Wells are much more productive than they were just a couple of years ago and those improvements show little sign of slowing down. Initial-production rates are a key indicator for how quickly a well will pay for itself as well as its overall oil recovery and economic returns. In the Permian, average initial-production rates have surged from just under 300 b/d of oil in 2011 to 700 b/d this year, rising about 10% a year, according to Bank of America Merrill Lynch, an investment bank. By contrast, average initial-production rates in the Bakken are around 450 b/d and around 350 b/d in the Niobrara, according to the bank.

These superior well performances make the Permian an attractive place to invest, even at relatively low oil prices. Large swathes of the Permian have well-head breakeven prices of less than $40/b while most of the play breaks even at between $40/b and $70/b, according to Rystad Energy, a consultancy.

With WTI at around $48/b drillers are likely to be focused on counties such as Reeves, Eddy and Culberson, around the Texas-New Mexico, border where wells in the Bonespring formation in the Delaware basin breakeven at less than $40/b. Further east, areas around Midland and Martin counties, where Pioneer Natural Resources has focused much of its drilling, break even at low prices, while drillers will move to opportunities farther south in Upton county as prices rise.

Bernstein looked at the breakevens on a company-by-company basis, and found similar numbers. Assuming 8,000-foot laterals become the norm, it found the average breakeven in the Delaware section was about $44.40/b and $48/b in the Midland areas, making the Delaware the more attractive place to be as development progresses.

But this varies by company. No firm breaks even at $30/b and only a handful of companies' Permian operations look profitable at $40/b. Oil at $50 starts to separate the wheat from the chaff, with roughly half of operators in the black and half in the red.

EOG's Delaware acreage, for instance, breaks even at around $35/b, while Chevron would need just over $50/b and Shell more than $56/b, according to Bernstein.

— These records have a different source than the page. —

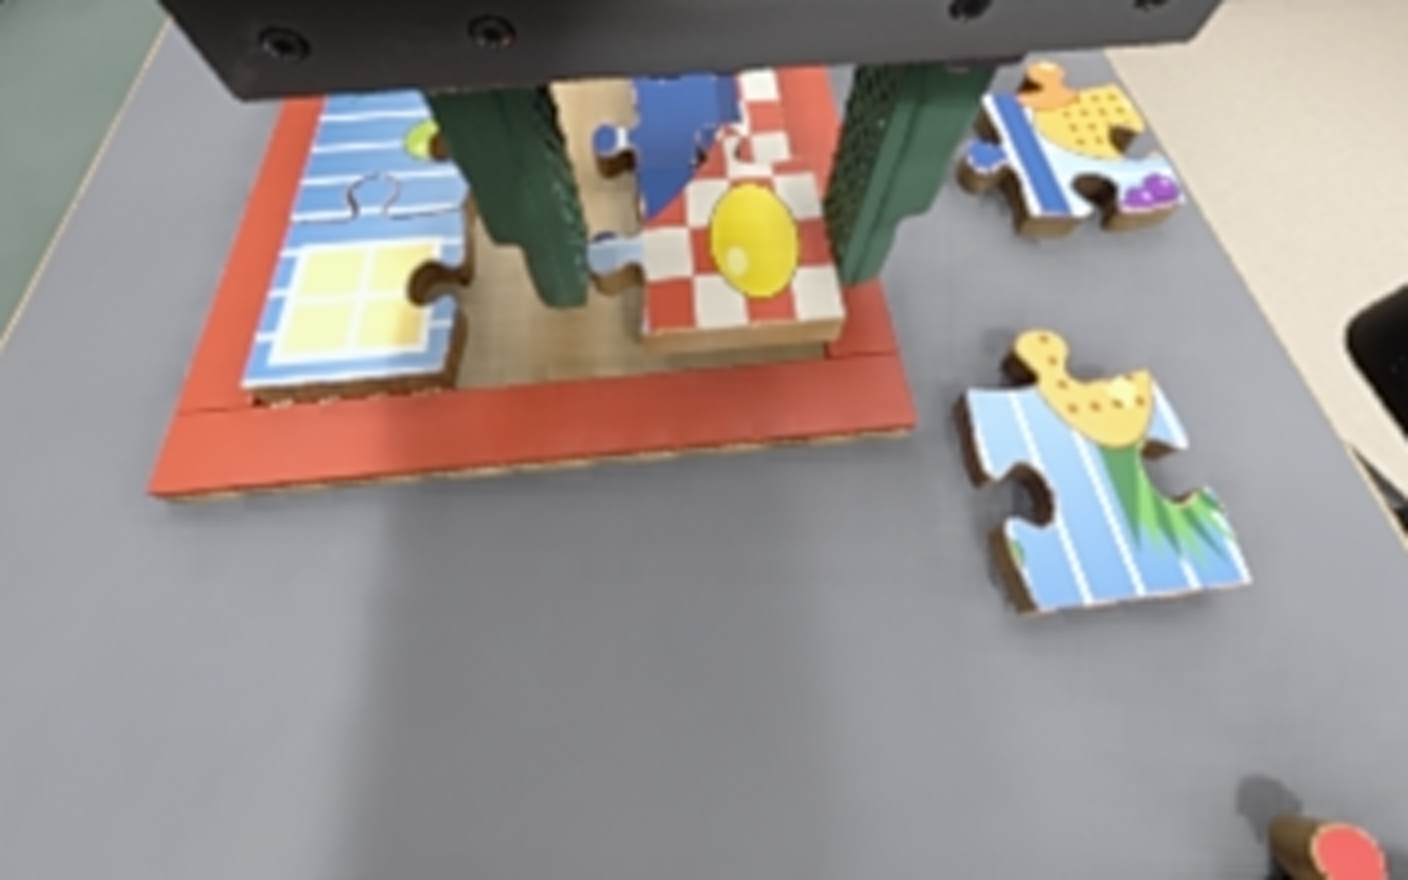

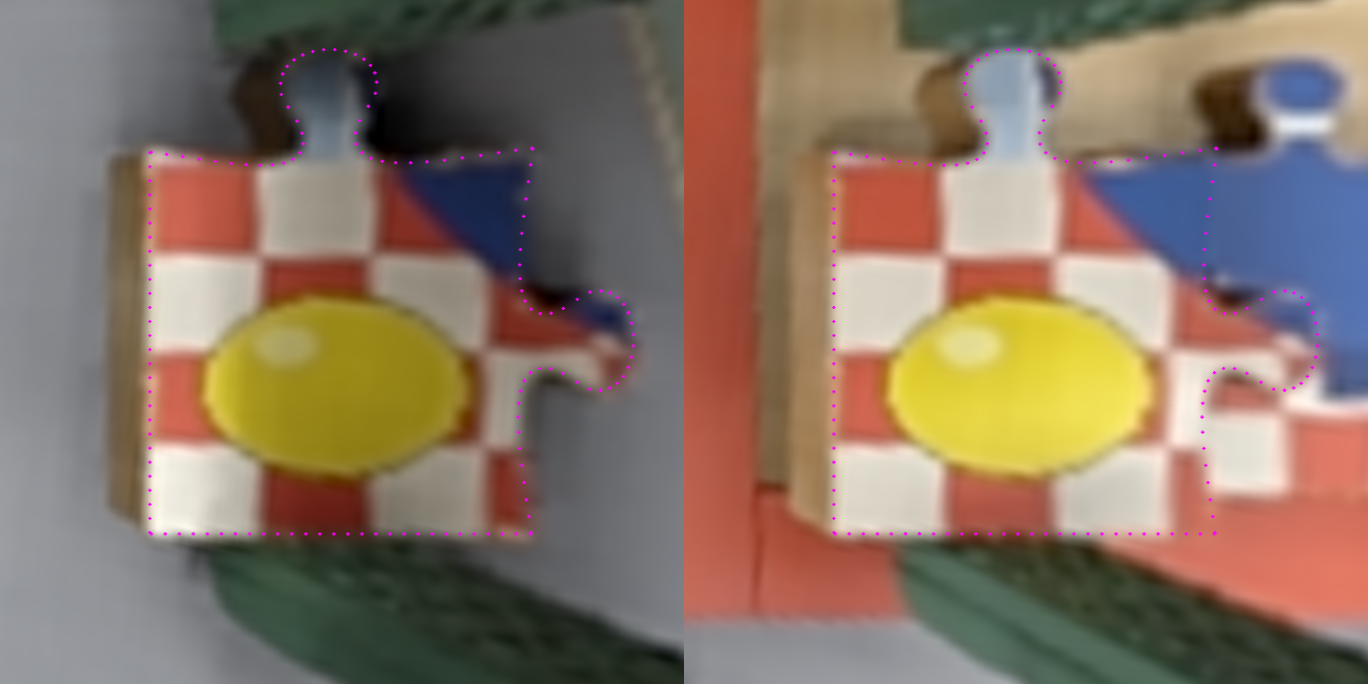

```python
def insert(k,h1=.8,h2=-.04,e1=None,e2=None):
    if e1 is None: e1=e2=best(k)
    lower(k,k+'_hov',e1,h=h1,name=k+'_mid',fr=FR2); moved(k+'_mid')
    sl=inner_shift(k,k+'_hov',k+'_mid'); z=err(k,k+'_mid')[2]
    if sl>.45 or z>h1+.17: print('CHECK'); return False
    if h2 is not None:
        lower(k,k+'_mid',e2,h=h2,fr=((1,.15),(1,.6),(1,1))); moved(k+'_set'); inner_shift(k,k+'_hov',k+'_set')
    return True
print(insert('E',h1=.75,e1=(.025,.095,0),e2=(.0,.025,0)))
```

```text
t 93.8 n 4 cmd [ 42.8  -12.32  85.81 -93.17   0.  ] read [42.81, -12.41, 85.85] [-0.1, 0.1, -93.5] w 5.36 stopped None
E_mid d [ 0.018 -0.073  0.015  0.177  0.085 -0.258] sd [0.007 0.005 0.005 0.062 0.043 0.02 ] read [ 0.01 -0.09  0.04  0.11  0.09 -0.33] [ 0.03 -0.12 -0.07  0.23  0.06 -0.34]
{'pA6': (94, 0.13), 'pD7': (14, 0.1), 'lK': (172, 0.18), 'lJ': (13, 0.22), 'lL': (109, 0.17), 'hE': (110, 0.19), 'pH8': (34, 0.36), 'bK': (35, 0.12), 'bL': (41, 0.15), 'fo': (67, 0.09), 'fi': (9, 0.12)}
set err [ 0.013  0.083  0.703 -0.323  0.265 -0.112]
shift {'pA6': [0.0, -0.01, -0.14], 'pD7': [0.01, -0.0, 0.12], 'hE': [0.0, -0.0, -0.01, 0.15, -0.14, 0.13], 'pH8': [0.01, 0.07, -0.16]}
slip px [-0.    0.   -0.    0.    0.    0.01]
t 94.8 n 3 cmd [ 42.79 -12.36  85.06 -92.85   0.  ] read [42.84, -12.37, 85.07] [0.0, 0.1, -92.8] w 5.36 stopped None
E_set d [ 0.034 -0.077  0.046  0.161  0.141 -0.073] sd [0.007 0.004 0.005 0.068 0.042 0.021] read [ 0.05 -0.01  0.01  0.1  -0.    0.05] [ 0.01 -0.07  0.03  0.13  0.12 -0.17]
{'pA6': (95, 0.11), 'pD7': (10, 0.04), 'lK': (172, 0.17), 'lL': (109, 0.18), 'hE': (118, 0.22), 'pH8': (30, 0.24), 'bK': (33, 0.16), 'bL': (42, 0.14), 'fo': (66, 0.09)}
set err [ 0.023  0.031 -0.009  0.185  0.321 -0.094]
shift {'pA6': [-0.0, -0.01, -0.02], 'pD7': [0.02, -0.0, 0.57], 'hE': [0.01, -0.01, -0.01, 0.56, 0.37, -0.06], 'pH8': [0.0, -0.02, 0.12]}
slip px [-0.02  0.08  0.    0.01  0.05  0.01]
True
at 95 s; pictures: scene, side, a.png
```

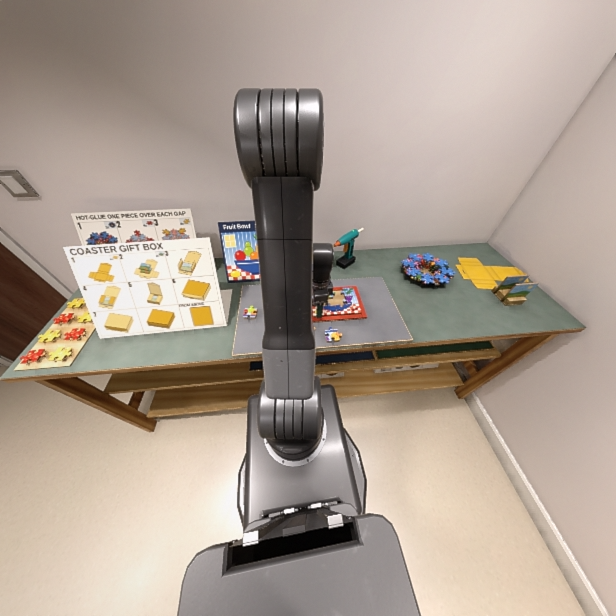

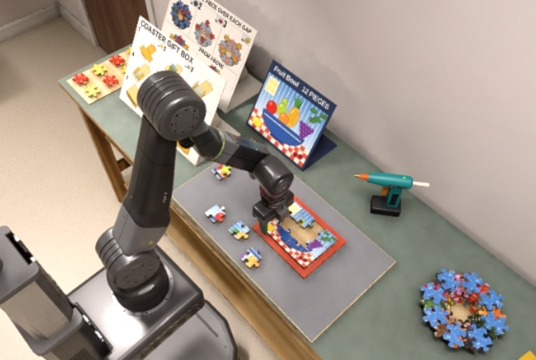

Those figures highlight the difficulties the majors have had keeping up with independents in shale plays. In the Midland section of the basin, SM Energy has the lowest breakeven at $34.50/b, with ExxonMobil at $46/b and Pioneer Natural Resources at $56/b.

Permian producers have been rewarded with surging share prices that have outpaced rivals elsewhere in the US. Petroleum Economist compiled an index of Permian producers and compared their share price performance to the broader S&P exploration and producers (E&P) index. Since the start of the year, the group of Permian-focused companies has seen its share price rise by 52% compared with 24% for the broader E&P index. Standouts include Clayton Williams (118%), Callon Petroleum (74%) and Parsley Energy (84%).

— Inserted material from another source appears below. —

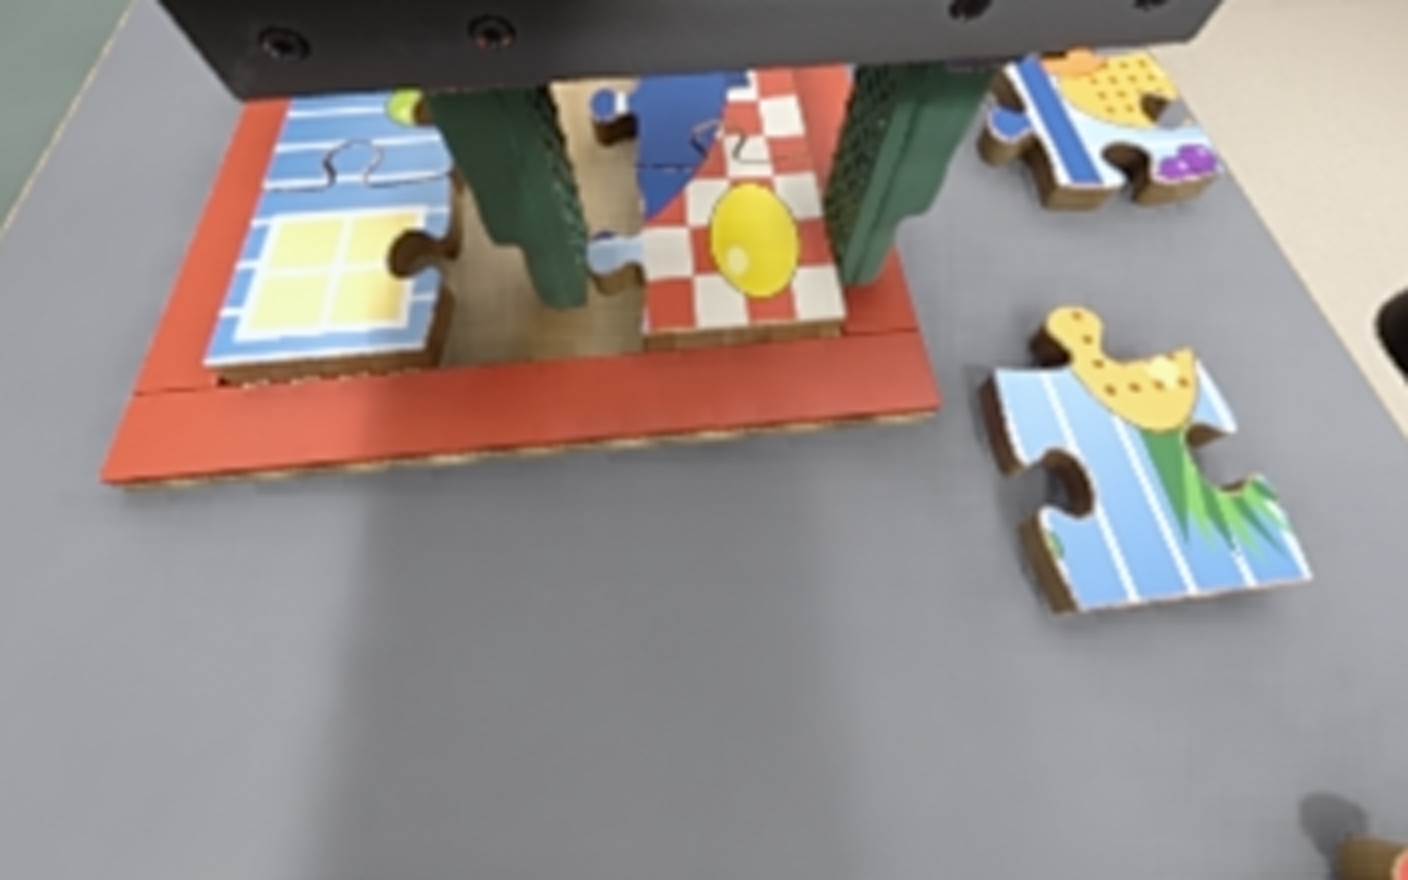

It is also little surprise that the Permian has been the locus of US oil deal-making this year, especially during the summer after several months of rising prices brought some confidence back to the oil patch. The Permian has accounted for $7.8bn of the $20bn in shale deals done across the US this year, according to Raymond James, an investment bank. Most recently, Concho Resources bought up a huge 40,000-acre position in the Midland Basin from Reliance Energy for $1.63bn and Parsley Energy snapped up around 10,000 acres in the Midland for $400m.

The frenzy of deals is driving land values higher even at a time of relatively low prices. Transactions over the past year in the Midland have valued land there at between $10,000 per acre and $25,000/acre. But the trend has been rising higher. Concho's deal in mid-August was worth around $40,000/acre and Parsley's deal was valued at around $34,000/acre. Acreage in the Delaware, where development is at an earlier stage, has gone for somewhat less, though it is quickly catching up with the Midland.

As long as prices remain above about $45/b, deal-making should remain fairly brisk, though rising acreage costs and inflated equity valuations could scare some off. Companies already in the Permian will be looking to fill out their positions to allow for drilling longer lateral wells and add to their inventory of drilling prospects. Those that have been left on the outside looking in will be keen to get into the Permian while oil prices remain relatively low.